Mixing and Blending Fundamentals for Industrial Applications
Authors:
J.Y. Oldshue
D.B. Todd
The document provides an in-depth discussion on mixing and blending, covering impeller design, shaft stability, and critical speed considerations that influence equipment performance. It explains how baffles, tank geometry, fluid viscosity, and solid suspension behavior impact flow patterns, power consumption, and mixing efficiency. The text also explores specialized equipment such as anchor and helical impellers, scraper blades, and in-line mixers, emphasizing their applications in achieving uniform blending, circulation, and heat transfer across a range of industrial processes.
Key Learnings
- Mixer shafts must operate below their critical speed to prevent resonance and potential equipment failure.
- Portable mixers often cross critical speeds due to unstable installations, while large equipment requires stricter stability considerations.
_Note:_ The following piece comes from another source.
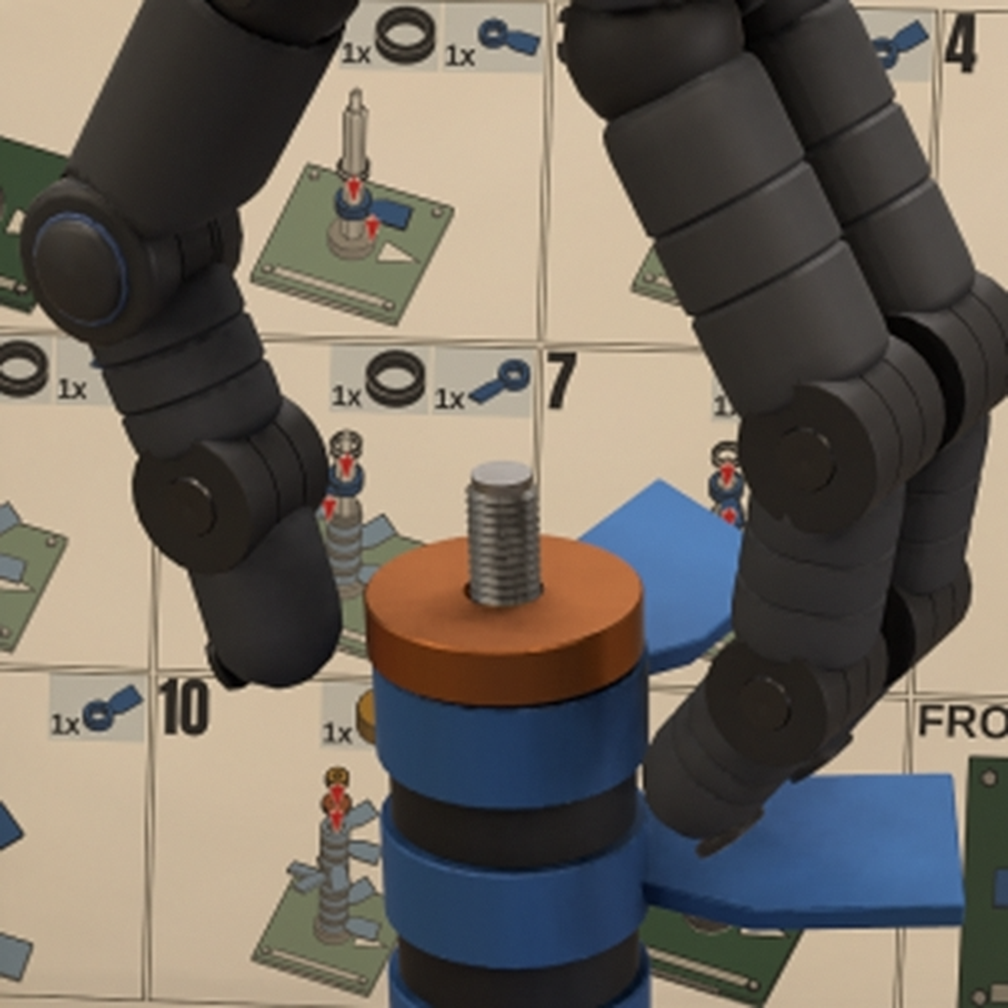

- Impeller flow and pumping capacity determine mixing effectiveness, with draft-tube circulators and baffles enhancing circulation at the cost of higher power consumption.
- Tank geometry, especially square and rectangular shapes, can provide natural baffle effects, reducing the need for added baffles at low power levels.
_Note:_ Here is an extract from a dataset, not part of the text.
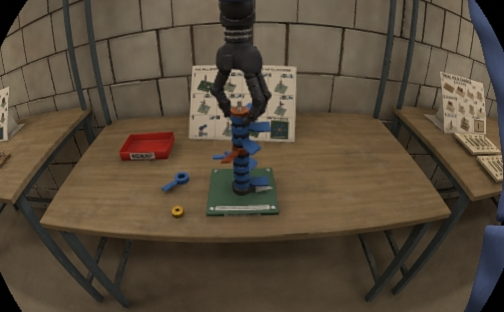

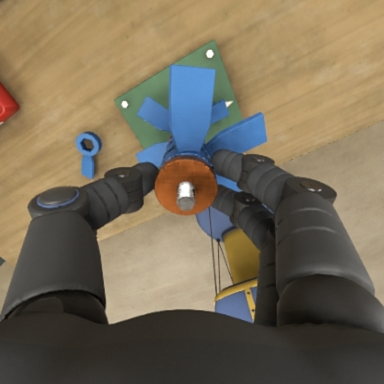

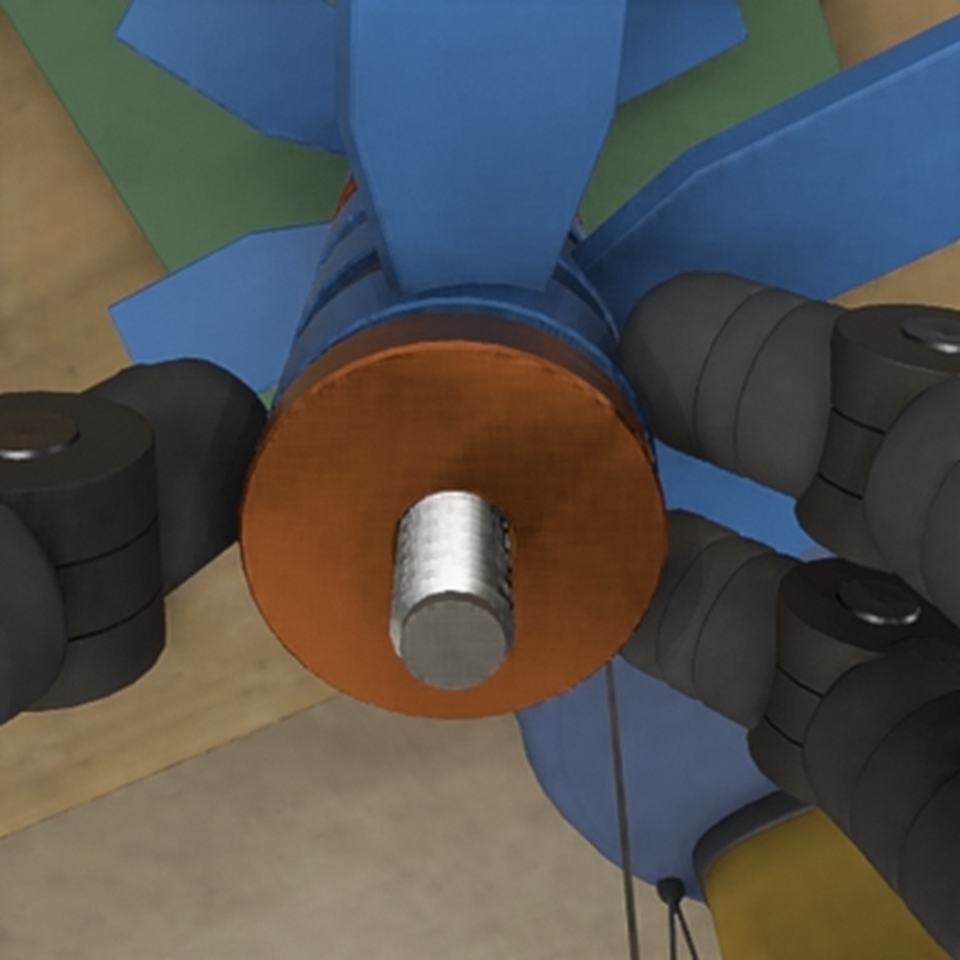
- Power consumption is influenced by impeller type, Reynolds number, and flow regime (turbulent vs. viscous), making impeller selection critical for efficiency.
- Solid-liquid mixing depends on particle settling velocity, which dictates suspension type (off-bottom, partial, or uniform suspension) and associated power requirements.
- Improper impeller shaft angles can create quiet zones and sediment buildup, especially in large storage tanks, requiring angle or rotation adjustments.
- Viscosity greatly affects mixer design:
- Low viscosity (<5 Pa-s): axial or radial turbines.
- Medium viscosity (5–50 Pa-s): turbines, anchors, or helicals.
- High viscosity (>50 Pa-s): anchors or helicals are preferred.
- Anchor impellers provide limited top-to-bottom flow but are common in high-viscosity and heat-transfer processes.
- Helical impellers improve circulation and blending in Newtonian and non-Newtonian fluids, with performance affected by blade pitch, clearance, and number of flights.
- Scraper blades can enhance heat transfer but increase power demand, highlighting a tradeoff between efficiency and energy use.
- In-line mixers use fixed elements to introduce turbulence and shear, improving transverse uniformity but requiring additional residence time or tank systems to achieve full time-interval uniformity.